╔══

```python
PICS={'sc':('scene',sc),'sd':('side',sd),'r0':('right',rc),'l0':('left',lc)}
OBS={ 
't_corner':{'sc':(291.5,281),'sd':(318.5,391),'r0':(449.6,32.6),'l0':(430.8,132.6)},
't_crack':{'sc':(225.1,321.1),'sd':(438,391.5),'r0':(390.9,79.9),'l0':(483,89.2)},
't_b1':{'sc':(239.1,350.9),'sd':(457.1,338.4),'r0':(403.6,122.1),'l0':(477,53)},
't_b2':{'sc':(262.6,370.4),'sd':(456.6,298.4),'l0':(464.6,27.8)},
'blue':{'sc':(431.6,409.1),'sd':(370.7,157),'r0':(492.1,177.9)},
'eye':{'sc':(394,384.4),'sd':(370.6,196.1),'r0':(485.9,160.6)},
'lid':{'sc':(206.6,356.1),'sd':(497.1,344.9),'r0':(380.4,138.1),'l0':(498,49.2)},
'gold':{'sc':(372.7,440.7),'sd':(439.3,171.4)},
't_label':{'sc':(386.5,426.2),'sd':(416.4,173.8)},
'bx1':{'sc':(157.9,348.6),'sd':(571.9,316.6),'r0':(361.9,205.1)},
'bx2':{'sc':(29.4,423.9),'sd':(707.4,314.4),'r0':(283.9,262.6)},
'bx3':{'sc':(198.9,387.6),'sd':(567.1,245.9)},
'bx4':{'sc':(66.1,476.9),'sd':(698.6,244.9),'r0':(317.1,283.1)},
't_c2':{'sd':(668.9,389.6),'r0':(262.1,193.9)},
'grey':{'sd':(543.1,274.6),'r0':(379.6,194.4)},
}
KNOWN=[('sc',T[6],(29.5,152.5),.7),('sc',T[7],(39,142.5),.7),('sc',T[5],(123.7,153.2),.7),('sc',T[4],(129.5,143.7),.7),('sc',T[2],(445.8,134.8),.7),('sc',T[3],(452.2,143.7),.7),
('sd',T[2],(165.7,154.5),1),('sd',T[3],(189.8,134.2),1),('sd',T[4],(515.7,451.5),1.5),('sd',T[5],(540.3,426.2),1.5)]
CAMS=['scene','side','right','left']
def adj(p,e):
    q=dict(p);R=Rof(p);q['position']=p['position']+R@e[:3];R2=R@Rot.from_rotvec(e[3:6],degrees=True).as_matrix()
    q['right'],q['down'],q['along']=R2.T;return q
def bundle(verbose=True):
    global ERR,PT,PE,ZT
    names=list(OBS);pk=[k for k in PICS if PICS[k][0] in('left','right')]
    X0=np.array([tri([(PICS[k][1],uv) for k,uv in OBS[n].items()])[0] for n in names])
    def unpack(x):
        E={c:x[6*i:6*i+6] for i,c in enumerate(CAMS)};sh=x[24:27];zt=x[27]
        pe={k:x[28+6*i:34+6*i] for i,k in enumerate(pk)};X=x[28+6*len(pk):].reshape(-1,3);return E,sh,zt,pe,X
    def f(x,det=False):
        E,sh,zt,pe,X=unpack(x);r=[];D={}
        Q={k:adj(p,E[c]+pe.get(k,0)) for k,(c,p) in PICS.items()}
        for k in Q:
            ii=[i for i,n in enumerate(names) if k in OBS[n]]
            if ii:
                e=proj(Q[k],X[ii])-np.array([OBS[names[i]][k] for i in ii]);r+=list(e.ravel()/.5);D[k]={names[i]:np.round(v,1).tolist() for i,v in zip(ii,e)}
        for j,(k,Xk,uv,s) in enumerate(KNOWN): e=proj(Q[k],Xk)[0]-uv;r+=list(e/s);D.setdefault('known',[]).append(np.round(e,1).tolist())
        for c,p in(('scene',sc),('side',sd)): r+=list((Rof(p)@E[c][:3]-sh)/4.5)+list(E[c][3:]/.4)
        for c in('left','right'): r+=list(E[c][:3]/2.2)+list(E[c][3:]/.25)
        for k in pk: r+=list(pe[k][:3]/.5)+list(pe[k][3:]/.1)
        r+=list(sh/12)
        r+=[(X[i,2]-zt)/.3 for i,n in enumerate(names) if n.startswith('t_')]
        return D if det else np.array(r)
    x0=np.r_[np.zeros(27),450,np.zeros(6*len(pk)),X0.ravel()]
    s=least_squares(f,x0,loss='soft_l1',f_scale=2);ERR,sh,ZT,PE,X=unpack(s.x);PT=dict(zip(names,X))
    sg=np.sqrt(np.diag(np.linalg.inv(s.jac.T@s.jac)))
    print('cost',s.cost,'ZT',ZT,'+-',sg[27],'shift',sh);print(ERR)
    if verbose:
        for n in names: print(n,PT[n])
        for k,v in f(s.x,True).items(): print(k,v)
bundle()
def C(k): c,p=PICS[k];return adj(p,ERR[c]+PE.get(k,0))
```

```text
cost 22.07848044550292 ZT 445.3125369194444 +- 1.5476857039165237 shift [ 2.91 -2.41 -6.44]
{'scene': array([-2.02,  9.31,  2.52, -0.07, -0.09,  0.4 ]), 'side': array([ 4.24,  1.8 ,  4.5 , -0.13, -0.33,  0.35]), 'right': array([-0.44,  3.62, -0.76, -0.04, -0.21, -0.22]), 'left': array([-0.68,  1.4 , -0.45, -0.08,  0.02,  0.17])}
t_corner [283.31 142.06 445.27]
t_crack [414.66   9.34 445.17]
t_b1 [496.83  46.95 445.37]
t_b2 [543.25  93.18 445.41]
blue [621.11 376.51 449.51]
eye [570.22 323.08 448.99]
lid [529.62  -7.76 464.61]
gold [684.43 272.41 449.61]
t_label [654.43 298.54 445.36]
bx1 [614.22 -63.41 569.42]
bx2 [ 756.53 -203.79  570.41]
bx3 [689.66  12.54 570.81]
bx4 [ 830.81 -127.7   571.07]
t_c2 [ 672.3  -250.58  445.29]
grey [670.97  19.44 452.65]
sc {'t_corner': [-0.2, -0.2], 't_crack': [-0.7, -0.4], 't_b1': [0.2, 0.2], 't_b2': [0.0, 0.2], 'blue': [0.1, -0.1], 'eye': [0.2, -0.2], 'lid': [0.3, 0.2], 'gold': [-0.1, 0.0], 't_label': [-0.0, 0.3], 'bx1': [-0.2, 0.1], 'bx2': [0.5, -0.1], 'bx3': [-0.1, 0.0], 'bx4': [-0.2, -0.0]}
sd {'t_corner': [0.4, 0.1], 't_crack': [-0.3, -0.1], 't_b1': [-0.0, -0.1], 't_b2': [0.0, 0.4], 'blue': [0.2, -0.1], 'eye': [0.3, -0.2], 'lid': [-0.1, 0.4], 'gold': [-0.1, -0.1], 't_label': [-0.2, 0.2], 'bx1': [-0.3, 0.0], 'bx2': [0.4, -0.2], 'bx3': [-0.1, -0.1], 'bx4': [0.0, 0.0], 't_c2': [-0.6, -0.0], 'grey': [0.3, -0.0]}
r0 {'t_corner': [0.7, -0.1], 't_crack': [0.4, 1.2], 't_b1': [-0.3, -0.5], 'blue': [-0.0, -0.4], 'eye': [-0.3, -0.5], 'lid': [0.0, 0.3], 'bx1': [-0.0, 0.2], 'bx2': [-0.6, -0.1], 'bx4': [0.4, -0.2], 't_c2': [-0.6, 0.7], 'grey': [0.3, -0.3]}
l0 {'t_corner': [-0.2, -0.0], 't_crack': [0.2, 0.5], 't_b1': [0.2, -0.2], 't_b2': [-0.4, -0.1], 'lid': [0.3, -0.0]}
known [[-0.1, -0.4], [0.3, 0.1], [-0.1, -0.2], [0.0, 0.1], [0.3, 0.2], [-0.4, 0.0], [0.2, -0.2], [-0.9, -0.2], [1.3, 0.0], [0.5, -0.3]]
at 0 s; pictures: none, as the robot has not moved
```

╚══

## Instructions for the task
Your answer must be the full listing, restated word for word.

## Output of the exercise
```python
PICS={'sc':('scene',sc),'sd':('side',sd),'r0':('right',rc),'l0':('left',lc)}
OBS={ 
't_corner':{'sc':(291.5,281),'sd':(318.5,391),'r0':(449.6,32.6),'l0':(430.8,132.6)},
't_crack':{'sc':(225.1,321.1),'sd':(438,391.5),'r0':(390.9,79.9),'l0':(483,89.2)},
't_b1':{'sc':(239.1,350.9),'sd':(457.1,338.4),'r0':(403.6,122.1),'l0':(477,53)},
't_b2':{'sc':(262.6,370.4),'sd':(456.6,298.4),'l0':(464.6,27.8)},
'blue':{'sc':(431.6,409.1),'sd':(370.7,157),'r0':(492.1,177.9)},
'eye':{'sc':(394,384.4),'sd':(370.6,196.1),'r0':(485.9,160.6)},
'lid':{'sc':(206.6,356.1),'sd':(497.1,344.9),'r0':(380.4,138.1),'l0':(498,49.2)},
'gold':{'sc':(372.7,440.7),'sd':(439.3,171.4)},
't_label':{'sc':(386.5,426.2),'sd':(416.4,173.8)},
'bx1':{'sc':(157.9,348.6),'sd':(571.9,316.6),'r0':(361.9,205.1)},
'bx2':{'sc':(29.4,423.9),'sd':(707.4,314.4),'r0':(283.9,262.6)},
'bx3':{'sc':(198.9,387.6),'sd':(567.1,245.9)},
'bx4':{'sc':(66.1,476.9),'sd':(698.6,244.9),'r0':(317.1,283.1)},
't_c2':{'sd':(668.9,389.6),'r0':(262.1,193.9)},
'grey':{'sd':(543.1,274.6),'r0':(379.6,194.4)},
}
KNOWN=[('sc',T[6],(29.5,152.5),.7),('sc',T[7],(39,142.5),.7),('sc',T[5],(123.7,153.2),.7),('sc',T[4],(129.5,143.7),.7),('sc',T[2],(445.8,134.8),.7),('sc',T[3],(452.2,143.7),.7),
('sd',T[2],(165.7,154.5),1),('sd',T[3],(189.8,134.2),1),('sd',T[4],(515.7,451.5),1.5),('sd',T[5],(540.3,426.2),1.5)]
CAMS=['scene','side','right','left']
def adj(p,e):
    q=dict(p);R=Rof(p);q['position']=p['position']+R@e[:3];R2=R@Rot.from_rotvec(e[3:6],degrees=True).as_matrix()
    q['right'],q['down'],q['along']=R2.T;return q
def bundle(verbose=True):
    global ERR,PT,PE,ZT
    names=list(OBS);pk=[k for k in PICS if PICS[k][0] in('left','right')]
    X0=np.array([tri([(PICS[k][1],uv) for k,uv in OBS[n].items()])[0] for n in names])
    def unpack(x):
        E={c:x[6*i:6*i+6] for i,c in enumerate(CAMS)};sh=x[24:27];zt=x[27]
        pe={k:x[28+6*i:34+6*i] for i,k in enumerate(pk)};X=x[28+6*len(pk):].reshape(-1,3);return E,sh,zt,pe,X
    def f(x,det=False):
        E,sh,zt,pe,X=unpack(x);r=[];D={}
        Q={k:adj(p,E[c]+pe.get(k,0)) for k,(c,p) in PICS.items()}
        for k in Q:
            ii=[i for i,n in enumerate(names) if k in OBS[n]]
            if ii:
                e=proj(Q[k],X[ii])-np.array([OBS[names[i]][k] for i in ii]);r+=list(e.ravel()/.5);D[k]={names[i]:np.round(v,1).tolist() for i,v in zip(ii,e)}
        for j,(k,Xk,uv,s) in enumerate(KNOWN): e=proj(Q[k],Xk)[0]-uv;r+=list(e/s);D.setdefault('known',[]).append(np.round(e,1).tolist())
        for c,p in(('scene',sc),('side',sd)): r+=list((Rof(p)@E[c][:3]-sh)/4.5)+list(E[c][3:]/.4)
        for c in('left','right'): r+=list(E[c][:3]/2.2)+list(E[c][3:]/.25)
        for k in pk: r+=list(pe[k][:3]/.5)+list(pe[k][3:]/.1)
        r+=list(sh/12)
        r+=[(X[i,2]-zt)/.3 for i,n in enumerate(names) if n.startswith('t_')]
        return D if det else np.array(r)
    x0=np.r_[np.zeros(27),450,np.zeros(6*len(pk)),X0.ravel()]
    s=least_squares(f,x0,loss='soft_l1',f_scale=2);ERR,sh,ZT,PE,X=unpack(s.x);PT=dict(zip(names,X))
    sg=np.sqrt(np.diag(np.linalg.inv(s.jac.T@s.jac)))
    print('cost',s.cost,'ZT',ZT,'+-',sg[27],'shift',sh);print(ERR)
    if verbose:
        for n in names: print(n,PT[n])
        for k,v in f(s.x,True).items(): print(k,v)
bundle()
def C(k): c,p=PICS[k];return adj(p,ERR[c]+PE.get(k,0))
```

```text
cost 22.07848044550292 ZT 445.3125369194444 +- 1.5476857039165237 shift [ 2.91 -2.41 -6.44]
{'scene': array([-2.02,  9.31,  2.52, -0.07, -0.09,  0.4 ]), 'side': array([ 4.24,  1.8 ,  4.5 , -0.13, -0.33,  0.35]), 'right': array([-0.44,  3.62, -0.76, -0.04, -0.21, -0.22]), 'left': array([-0.68,  1.4 , -0.45, -0.08,  0.02,  0.17])}
t_corner [283.31 142.06 445.27]
t_crack [414.66   9.34 445.17]
t_b1 [496.83  46.95 445.37]
t_b2 [543.25  93.18 445.41]
blue [621.11 376.51 449.51]
eye [570.22 323.08 448.99]
lid [529.62  -7.76 464.61]
gold [684.43 272.41 449.61]
t_label [654.43 298.54 445.36]
bx1 [614.22 -63.41 569.42]
bx2 [ 756.53 -203.79  570.41]
bx3 [689.66  12.54 570.81]
bx4 [ 830.81 -127.7   571.07]
t_c2 [ 672.3  -250.58  445.29]
grey [670.97  19.44 452.65]
sc {'t_corner': [-0.2, -0.2], 't_crack': [-0.7, -0.4], 't_b1': [0.2, 0.2], 't_b2': [0.0, 0.2], 'blue': [0.1, -0.1], 'eye': [0.2, -0.2], 'lid': [0.3, 0.2], 'gold': [-0.1, 0.0], 't_label': [-0.0, 0.3], 'bx1': [-0.2, 0.1], 'bx2': [0.5, -0.1], 'bx3': [-0.1, 0.0], 'bx4': [-0.2, -0.0]}
sd {'t_corner': [0.4, 0.1], 't_crack': [-0.3, -0.1], 't_b1': [-0.0, -0.1], 't_b2': [0.0, 0.4], 'blue': [0.2, -0.1], 'eye': [0.3, -0.2], 'lid': [-0.1, 0.4], 'gold': [-0.1, -0.1], 't_label': [-0.2, 0.2], 'bx1': [-0.3, 0.0], 'bx2': [0.4, -0.2], 'bx3': [-0.1, -0.1], 'bx4': [0.0, 0.0], 't_c2': [-0.6, -0.0], 'grey': [0.3, -0.0]}
r0 {'t_corner': [0.7, -0.1], 't_crack': [0.4, 1.2], 't_b1': [-0.3, -0.5], 'blue': [-0.0, -0.4], 'eye': [-0.3, -0.5], 'lid': [0.0, 0.3], 'bx1': [-0.0, 0.2], 'bx2': [-0.6, -0.1], 'bx4': [0.4, -0.2], 't_c2': [-0.6, 0.7], 'grey': [0.3, -0.3]}
l0 {'t_corner': [-0.2, -0.0], 't_crack': [0.2, 0.5], 't_b1': [0.2, -0.2], 't_b2': [-0.4, -0.1], 'lid': [0.3, -0.0]}
known [[-0.1, -0.4], [0.3, 0.1], [-0.1, -0.2], [0.0, 0.1], [0.3, 0.2], [-0.4, 0.0], [0.2, -0.2], [-0.9, -0.2], [1.3, 0.0], [0.5, -0.3]]
at 0 s; pictures: none, as the robot has not moved
```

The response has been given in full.